Il existe aussi les certificats complémentaires prolongeant la durée effective de protection pour les brevets portant sur des médicaments humains ou vétérinaires ou sur des produits phytopharmaceutiques pour lesquels une autorisation de mise sur le marché est nécessaire.
Quelle stratégie appliquer à ces titres de propriété industrielle ?
Ces titres doivent répondre à des impératifs, notamment :
- Financier : le dépôt d’un brevet coûte de l’argent et le maintien d’un ou plusieurs brevets dans un ou des pays peut vite faire monter la note. Il est alors important d’évaluer le cout/bénéfice de l’exploitation d’une marque sur un territoire.
- Géographique : votre brevet doit être déposé sur un territoire donné ce qui suppose au préalable d’avoir un intérêt économique sur ce territoire. Par exemple il ne paraît pas opportun de déposer un brevet unitaire si vous n’avez pas de clientèle en dehors de la France et que vous ne souhaitez pas prospecter en dehors des frontières nationales.
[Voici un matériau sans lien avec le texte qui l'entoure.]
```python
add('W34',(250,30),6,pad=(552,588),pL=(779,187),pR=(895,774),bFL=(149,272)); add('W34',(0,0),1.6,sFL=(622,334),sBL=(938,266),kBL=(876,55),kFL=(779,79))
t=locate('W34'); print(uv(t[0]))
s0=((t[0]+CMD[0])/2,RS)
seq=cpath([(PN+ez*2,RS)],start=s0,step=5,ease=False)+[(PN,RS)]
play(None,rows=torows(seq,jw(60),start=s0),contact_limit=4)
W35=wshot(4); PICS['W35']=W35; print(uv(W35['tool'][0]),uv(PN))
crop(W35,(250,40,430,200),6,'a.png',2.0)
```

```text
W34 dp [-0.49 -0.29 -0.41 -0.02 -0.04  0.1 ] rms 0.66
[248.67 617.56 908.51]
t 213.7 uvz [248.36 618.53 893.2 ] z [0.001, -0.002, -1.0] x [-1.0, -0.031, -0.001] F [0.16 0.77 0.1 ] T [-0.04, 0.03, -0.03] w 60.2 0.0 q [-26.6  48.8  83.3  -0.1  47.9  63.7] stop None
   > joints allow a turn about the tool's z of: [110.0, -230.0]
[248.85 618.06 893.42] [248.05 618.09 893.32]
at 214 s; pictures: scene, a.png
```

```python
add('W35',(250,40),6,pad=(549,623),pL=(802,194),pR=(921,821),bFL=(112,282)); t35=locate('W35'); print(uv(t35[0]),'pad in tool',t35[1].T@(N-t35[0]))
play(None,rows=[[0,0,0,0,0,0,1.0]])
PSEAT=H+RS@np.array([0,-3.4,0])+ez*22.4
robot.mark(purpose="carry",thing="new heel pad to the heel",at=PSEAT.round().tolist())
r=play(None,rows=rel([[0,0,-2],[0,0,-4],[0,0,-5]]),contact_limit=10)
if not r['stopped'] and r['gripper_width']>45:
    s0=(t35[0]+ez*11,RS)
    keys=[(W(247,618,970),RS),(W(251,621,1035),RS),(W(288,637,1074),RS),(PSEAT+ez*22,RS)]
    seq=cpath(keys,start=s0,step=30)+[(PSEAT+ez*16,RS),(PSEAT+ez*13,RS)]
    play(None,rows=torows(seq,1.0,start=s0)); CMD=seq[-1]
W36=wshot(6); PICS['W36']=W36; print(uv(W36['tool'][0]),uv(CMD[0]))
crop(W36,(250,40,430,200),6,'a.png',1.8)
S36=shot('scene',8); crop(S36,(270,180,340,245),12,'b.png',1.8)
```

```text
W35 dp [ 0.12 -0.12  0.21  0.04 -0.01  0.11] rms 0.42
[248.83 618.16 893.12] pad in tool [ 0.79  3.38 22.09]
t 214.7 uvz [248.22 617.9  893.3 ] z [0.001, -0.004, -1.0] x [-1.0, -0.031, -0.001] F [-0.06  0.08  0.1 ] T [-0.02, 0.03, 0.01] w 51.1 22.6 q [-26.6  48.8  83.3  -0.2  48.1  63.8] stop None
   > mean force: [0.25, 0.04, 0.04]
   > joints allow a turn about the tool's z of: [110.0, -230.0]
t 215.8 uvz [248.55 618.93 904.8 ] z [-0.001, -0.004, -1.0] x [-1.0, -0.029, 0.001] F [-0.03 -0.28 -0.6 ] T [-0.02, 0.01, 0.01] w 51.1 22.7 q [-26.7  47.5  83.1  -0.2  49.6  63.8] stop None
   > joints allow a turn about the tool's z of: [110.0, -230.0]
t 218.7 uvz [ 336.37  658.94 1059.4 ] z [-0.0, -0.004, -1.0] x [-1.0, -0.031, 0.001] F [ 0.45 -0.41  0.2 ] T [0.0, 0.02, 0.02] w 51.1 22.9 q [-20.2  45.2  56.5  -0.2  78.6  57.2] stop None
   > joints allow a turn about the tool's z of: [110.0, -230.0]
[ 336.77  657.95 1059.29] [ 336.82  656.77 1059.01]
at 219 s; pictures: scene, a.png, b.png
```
- Secret : votre innovation peut être source de convoitise par vos concurrents. Révéler trop d’informations sur une invention lors de la parution de votre brevet peut se révéler des informations confidentielles que vous n’aviez peut être pas initialement prévues. Il est important de maîtriser la divulgation d’information, c’est pourquoi se rapprocher d’un professionnel pour rédiger votre brevet reste aussi primordial.
Le secret concernant votre invention est tout aussi primordial en amont du dépôt de votre brevet. En effet, si vous divulgué publiquement tout ou partie de votre invention avant d’être brevetée, celle-ci ne sera plus nouvelle et sera alors considérée comme non brevetable.